Inflammatory biomarkers and progression of diabetic retinopathy in African Americans with type 1 diabetes

• Published in: Investigative ophthalmology & visual science Vol. 54; no. 8; pp. 5471 - 5480
• Main Authors: Roy, Monique S, Janal, Malvin N, Crosby, Juan, Donnelly, Robert
• Format: Journal Article
• Language: English
• Published: United States The Association for Research in Vision and Ophthalmology 13.08.2013
• Subjects: Adult; African Americans; Biomarkers - blood; Diabetes Mellitus, Type 1 - blood; Diabetes Mellitus, Type 1 - complications; Diabetes Mellitus, Type 1 - ethnology; Diabetic Retinopathy - blood; Diabetic Retinopathy - ethnology; Diabetic Retinopathy - etiology; Disease Progression; Humans; Incidence; Inflammation - blood; Inflammation - complications; Inflammation - ethnology; Male; Prognosis; Retrospective Studies; United States - epidemiology; Young Adult; United States; African Americans; diabetic retinopathy; inflammation; incidence; biomarkers
• ISSN: 1552-5783; 0146-0404; 1552-5783
• DOI: 10.1167/iovs.13-12212

We examined whether baseline plasma levels of markers of inflammation and endothelial dysfunction are associated with the incidence of diabetic retinopathy (DR) in African Americans with type 1 insulin-dependent diabetes mellitus (T1DM).

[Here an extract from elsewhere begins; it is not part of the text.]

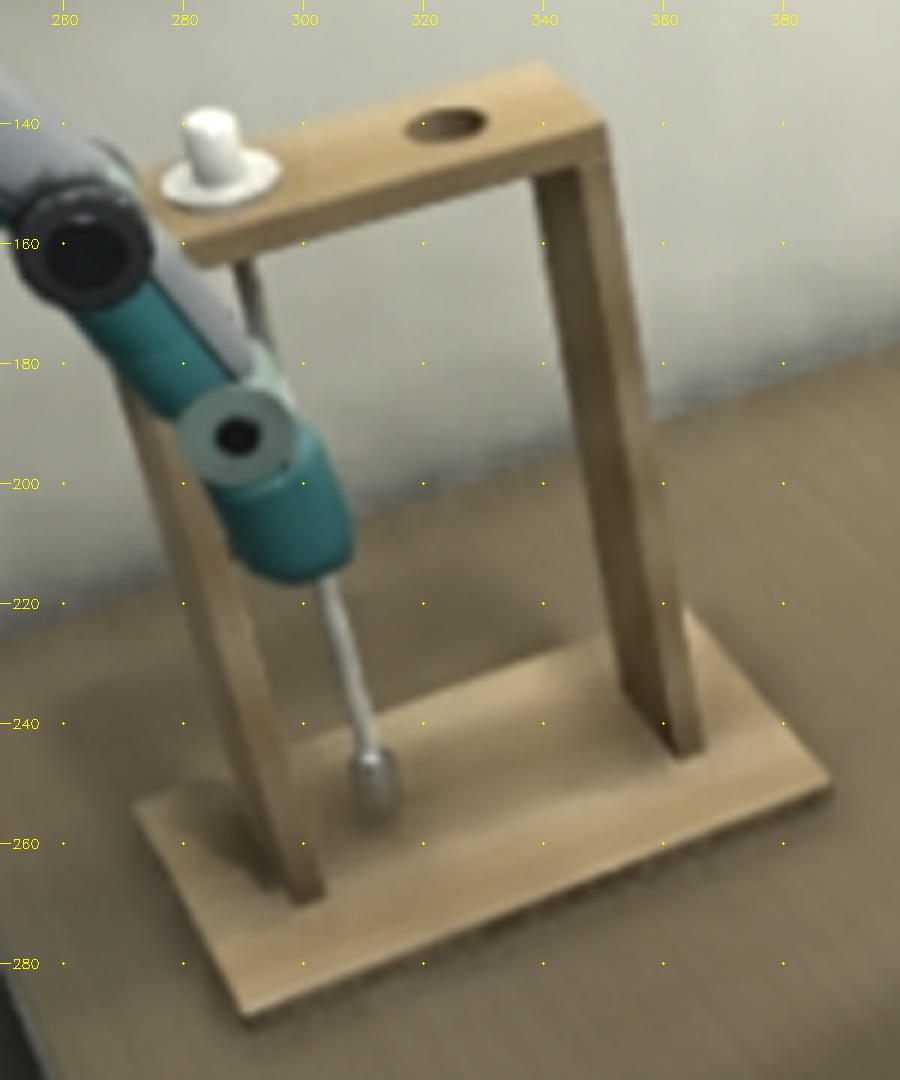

At baseline and follow-up examinations, detailed ocular examination, structured clinical interview, venous blood specimens, and masked grading of seven standard field retinal photographs were obtained. Baseline plasma levels of 28 inflammatory biomarkers, measured using multiplex bead analysis system, were measured in the participants. After adjusting for age, glycemic control, and other potential confounders, baseline plasma levels of E-selectin were associated significantly with progression of DR, E-selectin and tumor necrosis factor-α (TNF-α) levels with incidence of proliferative DR (PDR), and soluble intercellular adhesion molecule-1 (sICAM-1) and TNF-α levels with incidence of macular edema (ME). In African Americans with T1DM, inflammation and endothelial dysfunction precede the development of DR, thus supporting the notion that inflammation may influence progression/incidence of disease.